National has to operate within the world of real politik. It is not so wedded to market philosophy that it is blind to voter expectations. The current size of the state has allowed real growth in health expenditure and an expanded infrastructure spend. But National has constrained government expenditure in virtually every other area, most of which do not directly affect the daily lives of New Zealanders. While public servants in Wellington might complain about a decade of fixed budgets, this chiefly affects the Wellington bureaucracy, rather than the delivery of services out in the community.

A growing economy has disguised the shift of the size of government from 35% of GDP in 2008 to 30% in 2017. A larger workforce and shrinking welfare rolls automatically reduces government expenditure. As a result the 2016 budget was able to increase basic welfare payments, even as the size of government shrank. This year’s budget provided modest tax cuts and increases in Working for Families. Health and education received real per capita increases.

But will Labour and the Greens’ Budget Responsibility Rules survive? The parties may yet conclude that it is imperative to dump the constraints of the rules in order to make themselves more electorally appealing. If being fiscally prudent has the effect of so limiting policy choices that they cannot offer a different platform to National, what is the point in keeping them?

It would be easy to imagine a more leftwing platform that involved a lot more government spending. Just for starters, a universal student allowance, free doctor visits up to age 18, 3% interest loans for first-home buyers, and a dramatic boost to public transport would certainly cost several billion dollars. Manifesto commitments like this would require significant tax increases.

But younger voters might be up for it if they saw themselves getting a better stake in society. At present young people feel excluded from the property market. They may well feel that there is little point in supporting the current economic settings if it does not include them the most fundamental human needs of decent and secure housing. In any event it would not be young voters who would be paying the tax increases, it would be their parents.

Such a programme has real risks. New Zealand is not in the grip of austerity. National would readily paint this programme as endangering all the economic gains of the last few years. However, National will need to have its own positive programme of government spending in order to hold the reins of government. It will inevitably address the social deficit, especially in housing. Perhaps also unleashing innovation, which will have its own appeal to at least some younger voters.

Our election, at least on the policy front, has been looking boringly predictable. The polls have barely shifted in the last year or so.

The main uncertainty has been Winston’s choice. Which side will he go for?

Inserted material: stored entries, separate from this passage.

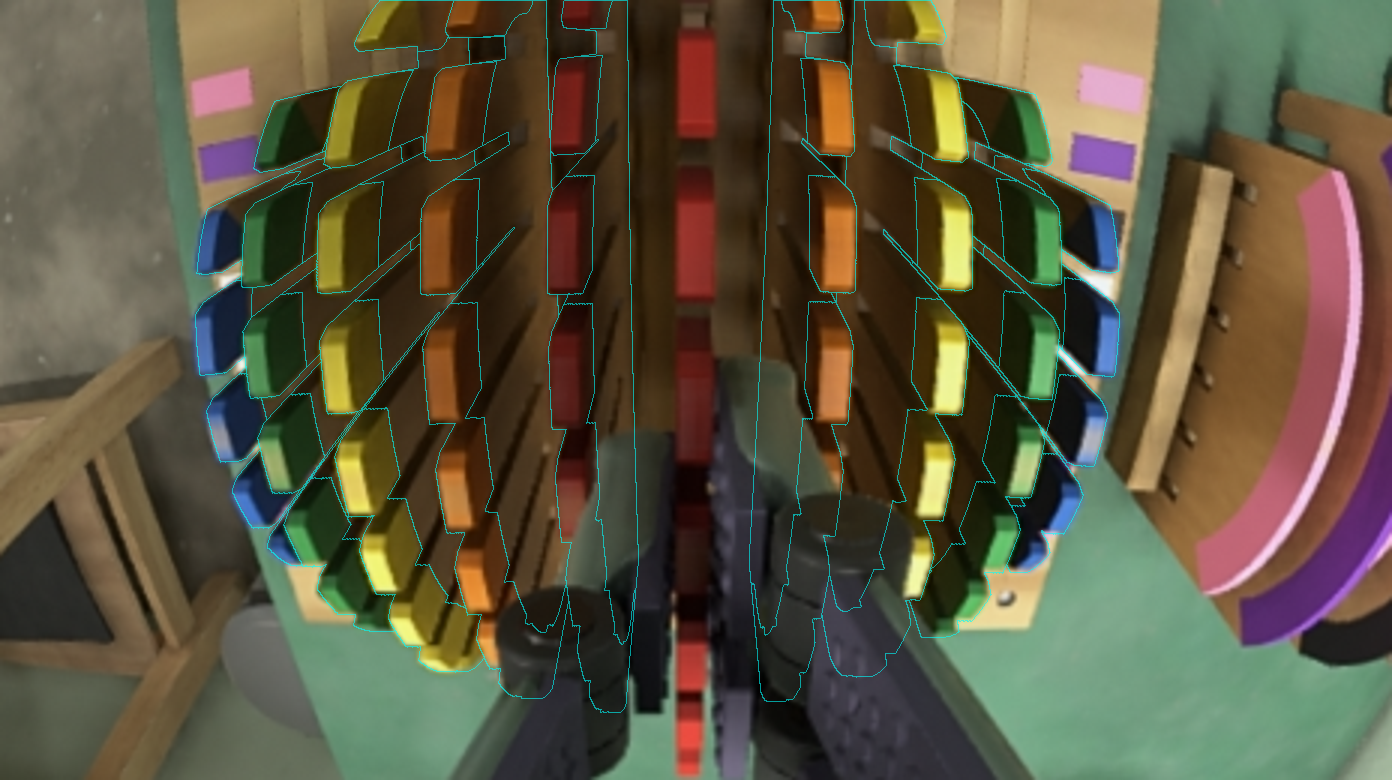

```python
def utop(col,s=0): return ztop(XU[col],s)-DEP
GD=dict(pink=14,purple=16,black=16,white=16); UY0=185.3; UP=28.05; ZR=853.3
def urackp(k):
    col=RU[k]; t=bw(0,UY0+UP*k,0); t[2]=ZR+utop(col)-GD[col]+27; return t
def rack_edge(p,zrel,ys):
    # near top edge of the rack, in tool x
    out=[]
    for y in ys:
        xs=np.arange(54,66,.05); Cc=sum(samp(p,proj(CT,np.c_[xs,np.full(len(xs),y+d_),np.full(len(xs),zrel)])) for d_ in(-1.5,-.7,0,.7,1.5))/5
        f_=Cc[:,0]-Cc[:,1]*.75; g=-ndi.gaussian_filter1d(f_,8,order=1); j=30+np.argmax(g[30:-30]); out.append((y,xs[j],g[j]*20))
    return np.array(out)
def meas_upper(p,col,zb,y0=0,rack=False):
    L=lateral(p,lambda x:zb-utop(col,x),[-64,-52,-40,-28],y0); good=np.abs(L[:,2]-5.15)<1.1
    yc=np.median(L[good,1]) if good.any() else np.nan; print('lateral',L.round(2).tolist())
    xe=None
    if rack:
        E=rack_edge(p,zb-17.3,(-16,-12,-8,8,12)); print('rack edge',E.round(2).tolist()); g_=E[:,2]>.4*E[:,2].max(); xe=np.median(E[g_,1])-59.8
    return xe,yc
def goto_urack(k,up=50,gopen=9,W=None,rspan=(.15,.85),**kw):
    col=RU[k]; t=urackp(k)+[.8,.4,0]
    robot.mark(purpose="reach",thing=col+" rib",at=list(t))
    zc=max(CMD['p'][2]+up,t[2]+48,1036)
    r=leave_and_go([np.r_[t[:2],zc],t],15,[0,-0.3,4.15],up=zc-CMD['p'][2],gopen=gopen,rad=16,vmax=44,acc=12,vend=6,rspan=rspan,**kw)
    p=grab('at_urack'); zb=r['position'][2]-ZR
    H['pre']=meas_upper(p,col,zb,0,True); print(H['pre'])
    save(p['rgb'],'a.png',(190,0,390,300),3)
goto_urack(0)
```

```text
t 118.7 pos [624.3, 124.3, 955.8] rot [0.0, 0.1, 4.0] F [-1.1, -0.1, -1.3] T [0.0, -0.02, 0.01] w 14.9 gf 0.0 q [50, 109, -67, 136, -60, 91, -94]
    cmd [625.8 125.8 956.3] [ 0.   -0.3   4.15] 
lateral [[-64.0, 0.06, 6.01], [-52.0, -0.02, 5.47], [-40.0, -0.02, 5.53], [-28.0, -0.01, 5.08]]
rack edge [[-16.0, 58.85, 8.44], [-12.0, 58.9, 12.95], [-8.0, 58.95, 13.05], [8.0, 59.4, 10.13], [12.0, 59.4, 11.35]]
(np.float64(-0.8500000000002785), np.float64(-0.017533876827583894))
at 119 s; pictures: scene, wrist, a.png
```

Of course that is no small matter. He would be deciding the government. With the Labour  and Green Budget Responsibility Rules, it might be more about changing the people in the ministerial offices, rather than changing the direction of government.

Perhaps what is needed to shift the electoral dynamic is an election fought on a wider range of policy alternatives. Not one just concerned with changing the personnel, but one that gives real choice to the voters.